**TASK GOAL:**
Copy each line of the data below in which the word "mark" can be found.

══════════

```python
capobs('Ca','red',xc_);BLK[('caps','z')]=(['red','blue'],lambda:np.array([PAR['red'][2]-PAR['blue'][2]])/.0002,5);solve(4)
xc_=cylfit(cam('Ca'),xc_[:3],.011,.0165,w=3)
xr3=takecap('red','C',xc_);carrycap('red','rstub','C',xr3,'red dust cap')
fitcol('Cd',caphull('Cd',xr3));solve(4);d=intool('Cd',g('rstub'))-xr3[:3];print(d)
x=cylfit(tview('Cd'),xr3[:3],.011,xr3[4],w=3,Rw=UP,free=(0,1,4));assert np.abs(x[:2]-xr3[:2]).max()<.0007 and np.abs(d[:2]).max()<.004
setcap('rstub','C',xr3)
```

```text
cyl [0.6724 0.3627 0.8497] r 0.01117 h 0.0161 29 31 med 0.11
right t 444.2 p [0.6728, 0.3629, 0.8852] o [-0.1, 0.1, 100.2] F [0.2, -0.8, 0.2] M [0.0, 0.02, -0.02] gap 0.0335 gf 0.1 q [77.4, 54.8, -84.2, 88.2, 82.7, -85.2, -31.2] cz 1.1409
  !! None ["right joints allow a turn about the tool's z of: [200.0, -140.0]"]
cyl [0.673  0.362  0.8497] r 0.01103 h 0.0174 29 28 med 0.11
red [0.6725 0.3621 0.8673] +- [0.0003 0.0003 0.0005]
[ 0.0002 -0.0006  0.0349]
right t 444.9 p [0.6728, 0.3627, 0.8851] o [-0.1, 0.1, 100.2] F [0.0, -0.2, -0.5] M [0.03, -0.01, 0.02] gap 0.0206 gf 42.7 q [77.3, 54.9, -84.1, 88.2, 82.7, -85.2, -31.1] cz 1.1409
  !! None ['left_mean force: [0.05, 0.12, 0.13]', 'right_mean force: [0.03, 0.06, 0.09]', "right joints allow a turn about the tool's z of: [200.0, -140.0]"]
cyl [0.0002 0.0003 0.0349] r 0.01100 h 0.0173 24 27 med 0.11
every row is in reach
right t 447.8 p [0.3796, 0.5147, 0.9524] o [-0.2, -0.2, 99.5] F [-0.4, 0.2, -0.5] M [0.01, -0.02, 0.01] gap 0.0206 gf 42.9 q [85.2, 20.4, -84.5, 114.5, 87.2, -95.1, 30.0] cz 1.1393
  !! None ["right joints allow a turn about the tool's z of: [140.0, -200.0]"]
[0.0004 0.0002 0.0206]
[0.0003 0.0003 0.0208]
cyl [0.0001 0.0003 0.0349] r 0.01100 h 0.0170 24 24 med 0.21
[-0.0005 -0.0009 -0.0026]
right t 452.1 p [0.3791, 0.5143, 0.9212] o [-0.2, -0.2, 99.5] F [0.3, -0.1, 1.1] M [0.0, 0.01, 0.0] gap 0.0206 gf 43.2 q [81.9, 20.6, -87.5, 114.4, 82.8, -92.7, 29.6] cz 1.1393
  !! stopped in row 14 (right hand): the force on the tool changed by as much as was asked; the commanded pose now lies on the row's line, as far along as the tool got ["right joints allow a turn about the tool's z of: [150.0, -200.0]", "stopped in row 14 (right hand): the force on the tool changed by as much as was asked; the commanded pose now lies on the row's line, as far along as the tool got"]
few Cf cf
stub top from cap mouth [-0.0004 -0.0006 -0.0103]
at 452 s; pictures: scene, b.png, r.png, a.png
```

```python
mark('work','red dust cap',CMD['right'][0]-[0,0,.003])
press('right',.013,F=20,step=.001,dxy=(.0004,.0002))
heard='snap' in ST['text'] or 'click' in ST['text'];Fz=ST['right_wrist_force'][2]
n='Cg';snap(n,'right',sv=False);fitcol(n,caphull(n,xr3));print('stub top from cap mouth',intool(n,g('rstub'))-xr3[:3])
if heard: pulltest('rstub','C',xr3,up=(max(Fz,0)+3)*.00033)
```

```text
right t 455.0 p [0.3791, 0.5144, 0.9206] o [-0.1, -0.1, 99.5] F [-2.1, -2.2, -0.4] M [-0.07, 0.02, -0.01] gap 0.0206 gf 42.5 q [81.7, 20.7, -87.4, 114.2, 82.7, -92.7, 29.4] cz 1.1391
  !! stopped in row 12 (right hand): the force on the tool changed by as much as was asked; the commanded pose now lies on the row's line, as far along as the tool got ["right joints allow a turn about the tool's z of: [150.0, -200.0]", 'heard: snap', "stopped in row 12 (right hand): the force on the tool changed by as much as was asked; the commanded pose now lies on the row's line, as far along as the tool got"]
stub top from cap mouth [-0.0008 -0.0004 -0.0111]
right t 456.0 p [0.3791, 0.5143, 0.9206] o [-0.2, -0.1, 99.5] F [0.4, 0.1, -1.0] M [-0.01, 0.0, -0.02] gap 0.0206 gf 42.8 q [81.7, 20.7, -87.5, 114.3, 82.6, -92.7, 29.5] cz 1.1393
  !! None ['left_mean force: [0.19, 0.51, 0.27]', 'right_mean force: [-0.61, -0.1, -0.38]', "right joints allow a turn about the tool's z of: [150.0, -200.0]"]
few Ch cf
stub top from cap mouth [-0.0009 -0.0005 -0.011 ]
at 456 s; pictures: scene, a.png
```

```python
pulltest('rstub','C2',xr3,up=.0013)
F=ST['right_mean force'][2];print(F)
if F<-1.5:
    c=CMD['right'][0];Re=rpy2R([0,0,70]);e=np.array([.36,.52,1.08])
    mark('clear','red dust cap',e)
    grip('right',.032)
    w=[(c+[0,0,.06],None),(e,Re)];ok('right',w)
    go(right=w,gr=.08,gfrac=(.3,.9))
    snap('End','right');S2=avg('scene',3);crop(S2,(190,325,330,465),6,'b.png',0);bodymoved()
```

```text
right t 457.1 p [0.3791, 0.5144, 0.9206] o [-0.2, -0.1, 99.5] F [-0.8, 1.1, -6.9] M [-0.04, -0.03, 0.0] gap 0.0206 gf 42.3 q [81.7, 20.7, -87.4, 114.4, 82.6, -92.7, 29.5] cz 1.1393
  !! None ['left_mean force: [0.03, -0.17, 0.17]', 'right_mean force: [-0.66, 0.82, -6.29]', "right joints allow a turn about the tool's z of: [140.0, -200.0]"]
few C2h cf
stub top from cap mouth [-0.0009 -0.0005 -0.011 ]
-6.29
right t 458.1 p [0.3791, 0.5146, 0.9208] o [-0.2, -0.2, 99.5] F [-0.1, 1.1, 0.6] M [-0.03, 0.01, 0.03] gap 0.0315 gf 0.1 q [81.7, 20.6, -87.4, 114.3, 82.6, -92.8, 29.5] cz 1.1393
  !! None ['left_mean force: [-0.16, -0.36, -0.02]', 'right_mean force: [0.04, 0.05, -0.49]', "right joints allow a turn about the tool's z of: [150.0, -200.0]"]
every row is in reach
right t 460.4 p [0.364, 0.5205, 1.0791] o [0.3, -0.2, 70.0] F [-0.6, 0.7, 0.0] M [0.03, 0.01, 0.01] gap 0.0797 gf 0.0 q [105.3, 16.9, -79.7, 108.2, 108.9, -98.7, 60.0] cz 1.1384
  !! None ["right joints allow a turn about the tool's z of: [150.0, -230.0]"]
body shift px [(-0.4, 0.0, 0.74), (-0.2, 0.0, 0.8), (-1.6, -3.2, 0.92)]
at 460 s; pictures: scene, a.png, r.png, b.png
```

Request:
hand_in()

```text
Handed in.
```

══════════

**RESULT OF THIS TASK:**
mark('work','red dust cap',CMD['right'][0]-[0,0,.003])
    mark('clear','red dust cap',e)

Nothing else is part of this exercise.